Outro forte argumento do MPA para contestar a validação do projeto é justamente o impacto ínfimo da pesca artesanal na vida hídrica frente às instalações de hidrelétricas nos rios de Mato Grosso, sendo essas, sim, responsáveis por interferir nos ciclos de reprodução dos peixes, assim como na própria pesca, que está cada vez mais escassa conforme surgem usinas na região.
Segundo estudo da Universidade Estadual de Maringá (UEM) e das universidades federais do Pará (UFPA) e de Tocantins (UFT), publicado na revista Neotropical Ichthyology em 2021, a operação de usinas hidrelétricas está relacionada à morte de toneladas de peixes nos últimos 10 anos em todo o Brasil.
Os pesquisadores investigaram 251 eventos de mortandade de peixes de água doce registrados em todas as bacias hidrográficas brasileiras e compreenderam que o enchimento do reservatório das usinas, o ligamento e o desligamento de suas turbinas e a abertura e o fechamento das comportas de vertedouros causam mudanças repentinas no ambiente, que tem impactos negativos para os cardumes. Esses fatores afetam a quantidade de oxigênio e de outros elementos na água, além da quantidade de água nos rios, o que pode levar à morte dos peixes.
A Bacia do Alto Paraguai (BAP), formada pelos principais rios mato-grossenses, como Cuiabá, Paraguai e Jauru, já tem 47 hidrelétricas em operação e mais de 130 projetos de pequenas centrais hidrelétricas (PCHs). Esses rios, além de atuarem na regulação dos ciclos de cheia e vazante do Pantanal, são a fonte de renda de ribeirinhos que vivem da pesca há gerações.

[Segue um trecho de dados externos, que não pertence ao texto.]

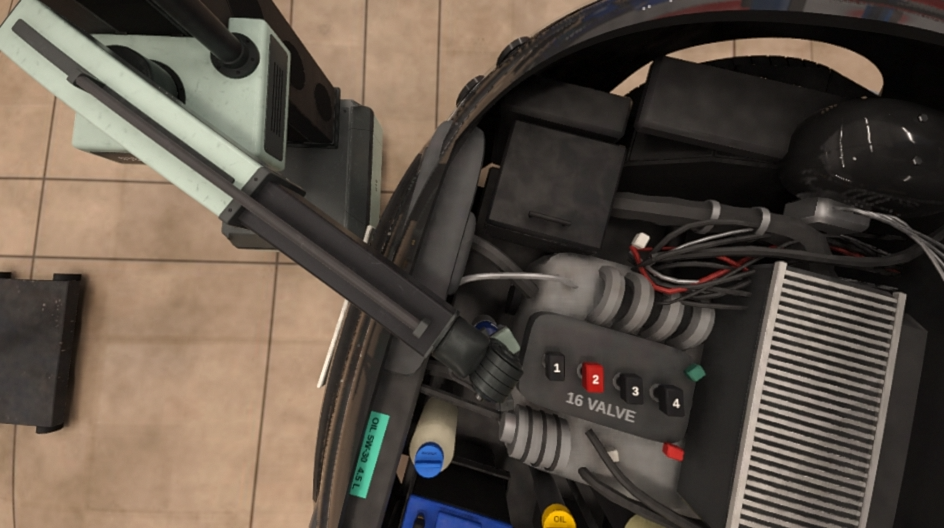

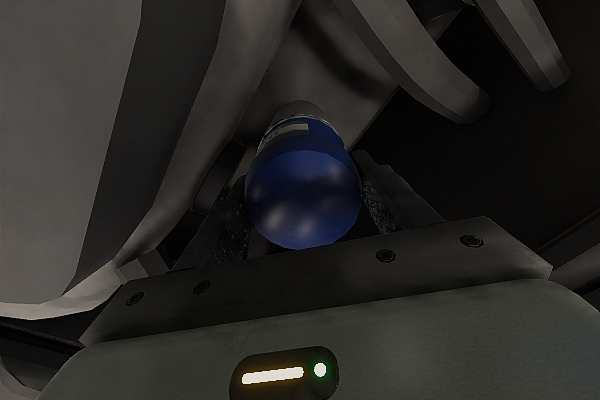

No ano passado, em meio à um movimento protagonizado por ribeirinhos, a ALMT aprovou um projeto de lei que proibia a construção de usinas em toda a extensão do Rio Cuiabá. No mês seguinte, no entanto, o projeto foi vetado integralmente pelo governador Mauro Mendes, autor do projeto de “Transporte Zero”, demonstrando que os interesses reais dessa medida são mais profundos do que seus defensores querem admitir e está bem longe do zelo pelo meio ambiente e pelas riquezas naturais de Mato Grosso.